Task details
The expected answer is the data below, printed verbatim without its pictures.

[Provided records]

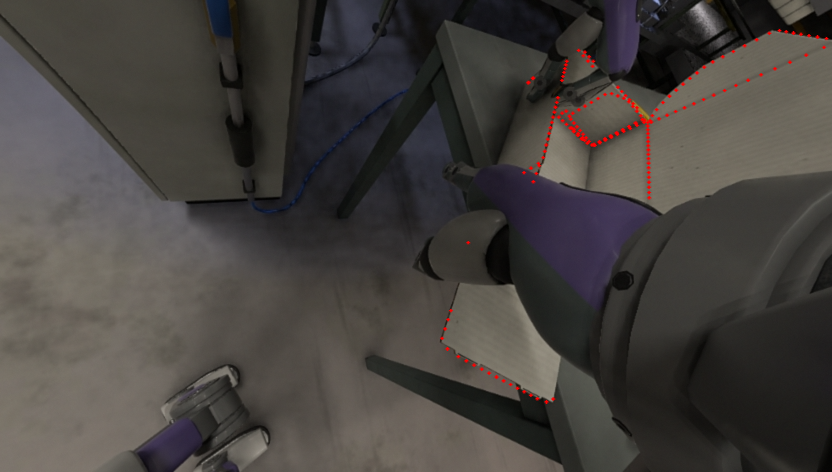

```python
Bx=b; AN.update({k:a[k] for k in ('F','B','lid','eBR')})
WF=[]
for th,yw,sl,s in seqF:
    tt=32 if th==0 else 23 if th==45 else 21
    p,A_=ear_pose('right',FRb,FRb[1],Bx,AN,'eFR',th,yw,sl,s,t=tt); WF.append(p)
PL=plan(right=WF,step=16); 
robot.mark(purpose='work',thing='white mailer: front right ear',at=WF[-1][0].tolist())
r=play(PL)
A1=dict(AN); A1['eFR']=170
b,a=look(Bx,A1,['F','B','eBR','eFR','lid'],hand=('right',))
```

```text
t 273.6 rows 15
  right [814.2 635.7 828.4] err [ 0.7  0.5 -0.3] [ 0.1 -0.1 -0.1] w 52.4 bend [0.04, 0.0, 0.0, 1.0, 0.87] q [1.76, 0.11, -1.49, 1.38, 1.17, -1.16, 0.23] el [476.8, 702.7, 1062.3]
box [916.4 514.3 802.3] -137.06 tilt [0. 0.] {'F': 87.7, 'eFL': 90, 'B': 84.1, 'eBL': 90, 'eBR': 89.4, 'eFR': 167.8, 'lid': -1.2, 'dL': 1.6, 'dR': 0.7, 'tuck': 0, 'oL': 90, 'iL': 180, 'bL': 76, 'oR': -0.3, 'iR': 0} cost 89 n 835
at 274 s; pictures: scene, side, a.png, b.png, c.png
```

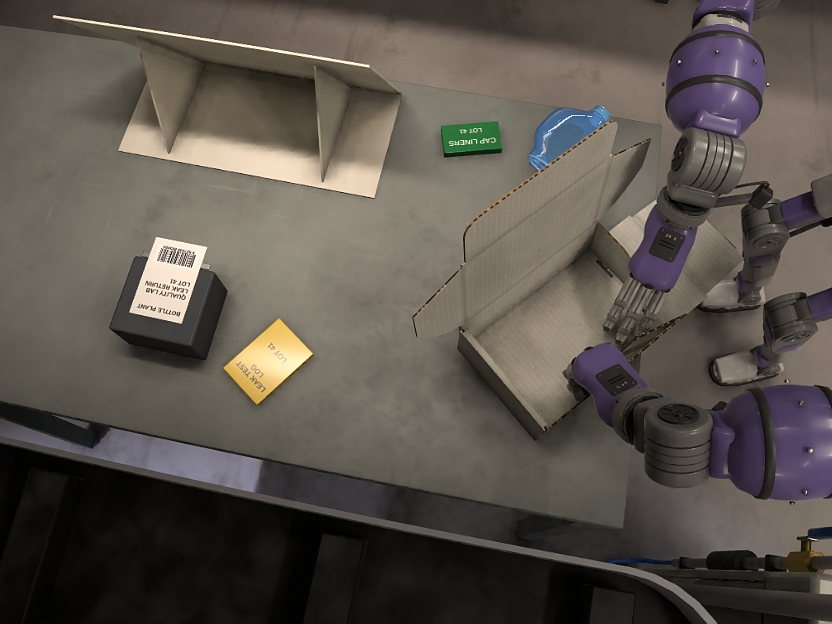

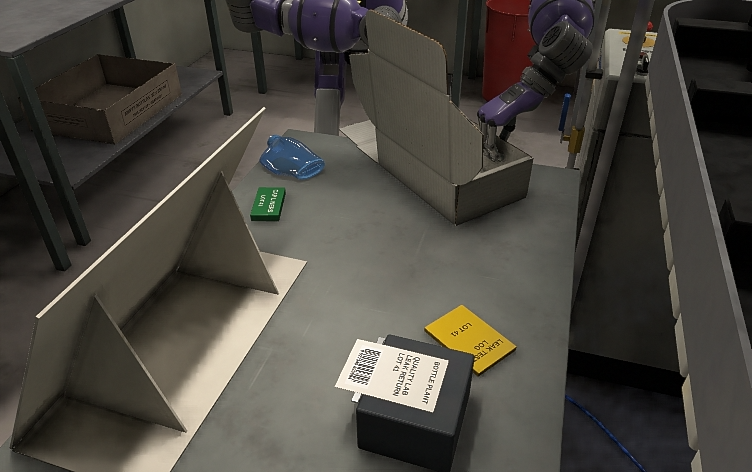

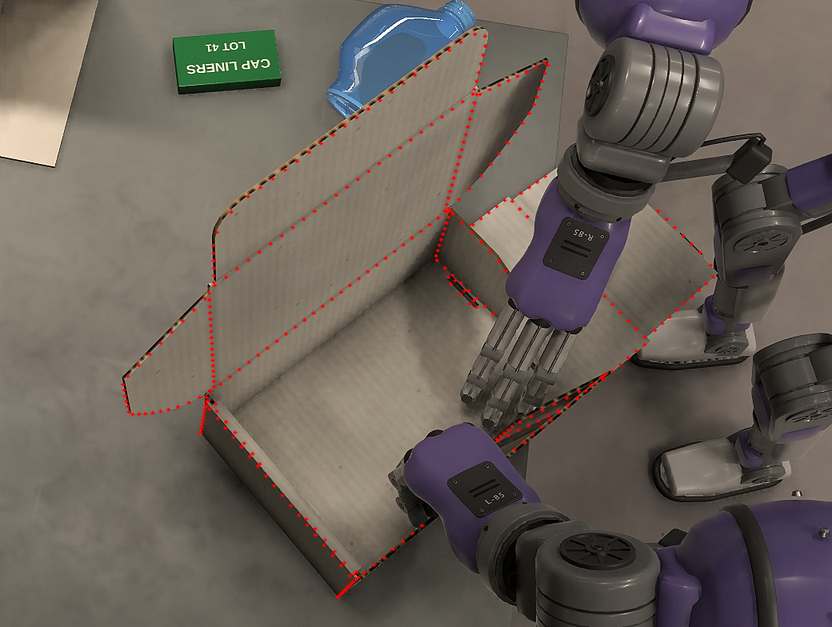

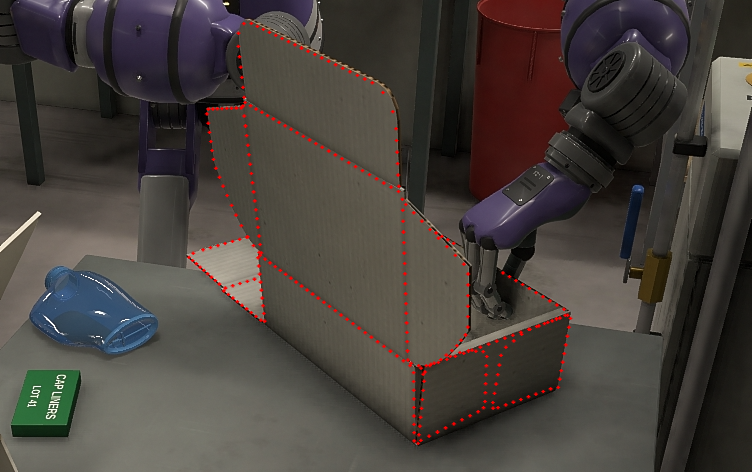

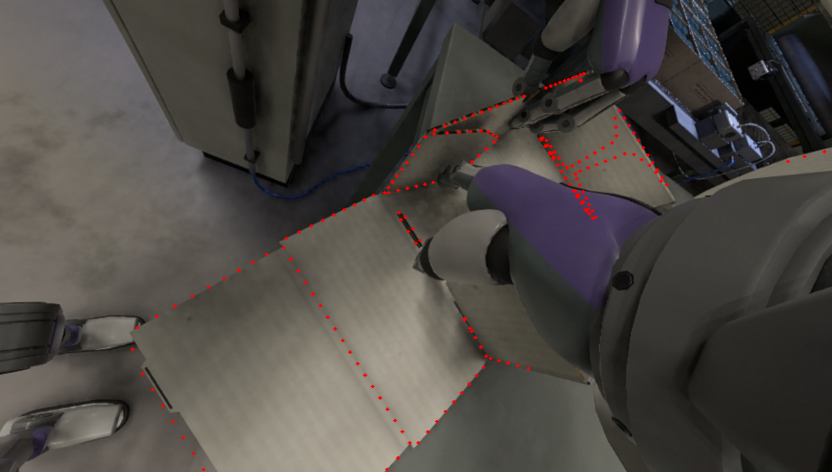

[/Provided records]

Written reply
```python
Bx=b; AN.update({k:a[k] for k in ('F','B','lid','eBR')})
WF=[]
for th,yw,sl,s in seqF:
    tt=32 if th==0 else 23 if th==45 else 21
    p,A_=ear_pose('right',FRb,FRb[1],Bx,AN,'eFR',th,yw,sl,s,t=tt); WF.append(p)
PL=plan(right=WF,step=16); 
robot.mark(purpose='work',thing='white mailer: front right ear',at=WF[-1][0].tolist())
r=play(PL)
A1=dict(AN); A1['eFR']=170
b,a=look(Bx,A1,['F','B','eBR','eFR','lid'],hand=('right',))
```

```text
t 273.6 rows 15
  right [814.2 635.7 828.4] err [ 0.7  0.5 -0.3] [ 0.1 -0.1 -0.1] w 52.4 bend [0.04, 0.0, 0.0, 1.0, 0.87] q [1.76, 0.11, -1.49, 1.38, 1.17, -1.16, 0.23] el [476.8, 702.7, 1062.3]
box [916.4 514.3 802.3] -137.06 tilt [0. 0.] {'F': 87.7, 'eFL': 90, 'B': 84.1, 'eBL': 90, 'eBR': 89.4, 'eFR': 167.8, 'lid': -1.2, 'dL': 1.6, 'dR': 0.7, 'tuck': 0, 'oL': 90, 'iL': 180, 'bL': 76, 'oR': -0.3, 'iR': 0} cost 89 n 835
at 274 s; pictures: scene, side, a.png, b.png, c.png
```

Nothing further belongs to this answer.